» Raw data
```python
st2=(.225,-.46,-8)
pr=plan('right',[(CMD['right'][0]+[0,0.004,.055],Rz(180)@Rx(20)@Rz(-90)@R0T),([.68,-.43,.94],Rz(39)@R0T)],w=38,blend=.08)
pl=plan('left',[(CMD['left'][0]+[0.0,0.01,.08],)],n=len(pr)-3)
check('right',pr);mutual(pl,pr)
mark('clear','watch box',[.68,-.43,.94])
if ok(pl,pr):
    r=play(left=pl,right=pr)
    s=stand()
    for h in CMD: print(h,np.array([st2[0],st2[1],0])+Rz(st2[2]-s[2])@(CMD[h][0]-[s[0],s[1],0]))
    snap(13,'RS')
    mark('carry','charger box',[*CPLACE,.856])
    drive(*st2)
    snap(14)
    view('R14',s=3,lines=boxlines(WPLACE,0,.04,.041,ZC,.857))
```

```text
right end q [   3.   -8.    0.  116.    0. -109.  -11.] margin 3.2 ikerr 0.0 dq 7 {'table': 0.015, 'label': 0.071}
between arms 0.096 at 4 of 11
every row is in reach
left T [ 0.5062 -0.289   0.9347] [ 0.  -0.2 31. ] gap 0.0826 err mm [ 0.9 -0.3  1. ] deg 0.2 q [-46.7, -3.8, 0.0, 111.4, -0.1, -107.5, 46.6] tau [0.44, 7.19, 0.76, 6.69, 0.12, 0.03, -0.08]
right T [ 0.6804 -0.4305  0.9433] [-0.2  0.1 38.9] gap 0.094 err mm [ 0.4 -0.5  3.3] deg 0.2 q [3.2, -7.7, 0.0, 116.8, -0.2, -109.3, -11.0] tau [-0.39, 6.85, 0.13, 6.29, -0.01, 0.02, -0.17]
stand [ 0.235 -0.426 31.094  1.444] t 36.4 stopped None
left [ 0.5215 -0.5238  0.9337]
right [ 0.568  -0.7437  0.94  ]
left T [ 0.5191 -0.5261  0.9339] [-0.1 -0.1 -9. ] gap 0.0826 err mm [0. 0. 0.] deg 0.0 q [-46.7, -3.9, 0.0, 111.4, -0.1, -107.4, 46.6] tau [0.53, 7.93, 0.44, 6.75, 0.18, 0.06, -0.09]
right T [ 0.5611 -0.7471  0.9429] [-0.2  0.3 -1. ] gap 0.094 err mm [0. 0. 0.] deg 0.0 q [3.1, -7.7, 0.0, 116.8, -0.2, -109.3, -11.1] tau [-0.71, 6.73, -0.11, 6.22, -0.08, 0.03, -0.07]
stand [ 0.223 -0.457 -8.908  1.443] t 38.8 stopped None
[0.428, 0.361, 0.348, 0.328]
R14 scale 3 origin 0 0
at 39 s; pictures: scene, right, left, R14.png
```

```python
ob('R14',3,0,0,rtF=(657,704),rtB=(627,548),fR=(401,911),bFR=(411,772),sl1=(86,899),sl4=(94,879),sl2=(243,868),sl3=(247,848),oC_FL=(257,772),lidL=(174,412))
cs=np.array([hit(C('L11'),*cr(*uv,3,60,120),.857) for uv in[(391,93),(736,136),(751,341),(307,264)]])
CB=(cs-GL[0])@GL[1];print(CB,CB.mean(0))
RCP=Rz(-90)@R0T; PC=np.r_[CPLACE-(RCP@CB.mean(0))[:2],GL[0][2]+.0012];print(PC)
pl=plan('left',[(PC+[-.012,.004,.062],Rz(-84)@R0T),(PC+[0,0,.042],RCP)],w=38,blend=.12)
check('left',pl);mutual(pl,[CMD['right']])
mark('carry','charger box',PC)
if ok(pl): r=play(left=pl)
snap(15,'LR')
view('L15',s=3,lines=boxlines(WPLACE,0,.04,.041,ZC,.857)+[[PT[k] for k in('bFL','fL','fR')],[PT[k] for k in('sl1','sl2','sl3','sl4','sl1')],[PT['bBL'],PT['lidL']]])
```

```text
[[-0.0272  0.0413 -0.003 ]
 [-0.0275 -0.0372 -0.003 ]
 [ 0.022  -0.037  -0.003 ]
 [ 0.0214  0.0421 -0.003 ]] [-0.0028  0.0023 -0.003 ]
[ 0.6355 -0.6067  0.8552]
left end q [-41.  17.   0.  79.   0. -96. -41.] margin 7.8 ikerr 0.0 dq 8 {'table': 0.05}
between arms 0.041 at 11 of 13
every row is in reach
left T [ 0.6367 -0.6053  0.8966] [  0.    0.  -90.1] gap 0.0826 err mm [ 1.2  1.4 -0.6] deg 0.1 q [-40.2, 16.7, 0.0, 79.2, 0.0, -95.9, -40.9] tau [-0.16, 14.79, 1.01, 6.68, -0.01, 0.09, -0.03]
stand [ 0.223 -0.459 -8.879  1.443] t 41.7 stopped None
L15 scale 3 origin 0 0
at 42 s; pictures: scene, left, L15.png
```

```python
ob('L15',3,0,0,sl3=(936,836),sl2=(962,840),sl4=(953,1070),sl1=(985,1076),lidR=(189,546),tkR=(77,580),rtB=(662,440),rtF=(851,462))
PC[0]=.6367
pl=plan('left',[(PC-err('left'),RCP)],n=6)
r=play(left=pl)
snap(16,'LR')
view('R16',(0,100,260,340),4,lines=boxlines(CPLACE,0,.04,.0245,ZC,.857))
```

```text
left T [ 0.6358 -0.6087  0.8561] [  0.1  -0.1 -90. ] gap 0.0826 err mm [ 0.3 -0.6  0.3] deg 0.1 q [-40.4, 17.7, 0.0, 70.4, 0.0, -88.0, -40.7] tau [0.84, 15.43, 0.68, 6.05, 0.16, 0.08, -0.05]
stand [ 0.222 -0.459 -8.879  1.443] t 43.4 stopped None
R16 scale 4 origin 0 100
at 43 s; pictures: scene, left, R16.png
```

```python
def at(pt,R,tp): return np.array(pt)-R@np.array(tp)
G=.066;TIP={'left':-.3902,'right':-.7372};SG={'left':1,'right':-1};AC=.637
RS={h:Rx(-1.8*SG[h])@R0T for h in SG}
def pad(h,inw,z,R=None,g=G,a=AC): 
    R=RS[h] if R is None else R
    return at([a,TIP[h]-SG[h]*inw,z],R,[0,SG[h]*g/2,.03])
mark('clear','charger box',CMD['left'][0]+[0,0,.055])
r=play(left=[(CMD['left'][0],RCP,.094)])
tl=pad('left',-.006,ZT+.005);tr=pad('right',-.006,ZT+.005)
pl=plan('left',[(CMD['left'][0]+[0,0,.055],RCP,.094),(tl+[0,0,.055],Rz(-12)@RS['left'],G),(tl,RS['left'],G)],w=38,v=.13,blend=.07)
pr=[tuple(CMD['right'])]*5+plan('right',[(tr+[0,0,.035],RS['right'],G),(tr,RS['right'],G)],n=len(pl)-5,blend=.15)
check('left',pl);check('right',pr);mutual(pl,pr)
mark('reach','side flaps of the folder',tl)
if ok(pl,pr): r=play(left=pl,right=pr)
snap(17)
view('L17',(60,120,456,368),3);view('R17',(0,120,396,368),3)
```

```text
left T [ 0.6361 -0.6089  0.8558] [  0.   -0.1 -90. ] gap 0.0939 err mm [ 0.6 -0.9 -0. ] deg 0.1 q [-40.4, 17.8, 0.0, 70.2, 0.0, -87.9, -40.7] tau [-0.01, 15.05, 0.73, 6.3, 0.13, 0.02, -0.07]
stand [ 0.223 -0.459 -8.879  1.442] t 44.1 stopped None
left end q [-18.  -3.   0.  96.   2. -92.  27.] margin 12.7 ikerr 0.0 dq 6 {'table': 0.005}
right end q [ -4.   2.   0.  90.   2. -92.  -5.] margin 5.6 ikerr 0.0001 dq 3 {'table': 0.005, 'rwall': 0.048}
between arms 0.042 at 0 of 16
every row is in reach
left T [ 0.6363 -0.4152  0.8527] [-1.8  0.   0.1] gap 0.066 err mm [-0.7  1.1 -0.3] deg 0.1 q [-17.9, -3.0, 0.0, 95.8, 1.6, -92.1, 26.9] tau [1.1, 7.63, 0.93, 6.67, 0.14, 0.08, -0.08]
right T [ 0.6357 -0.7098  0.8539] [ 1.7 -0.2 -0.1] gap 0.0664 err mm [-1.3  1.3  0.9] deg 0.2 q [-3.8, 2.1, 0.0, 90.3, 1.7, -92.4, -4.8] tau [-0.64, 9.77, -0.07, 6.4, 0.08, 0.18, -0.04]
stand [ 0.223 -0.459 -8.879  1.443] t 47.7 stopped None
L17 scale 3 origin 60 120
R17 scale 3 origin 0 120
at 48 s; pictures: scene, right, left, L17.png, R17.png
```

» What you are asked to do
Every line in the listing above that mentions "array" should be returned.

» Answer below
    for h in CMD: print(h,np.array([st2[0],st2[1],0])+Rz(st2[2]-s[2])@(CMD[h][0]-[s[0],s[1],0]))
cs=np.array([hit(C('L11'),*cr(*uv,3,60,120),.857) for uv in[(391,93),(736,136),(751,341),(307,264)]])
def at(pt,R,tp): return np.array(pt)-R@np.array(tp)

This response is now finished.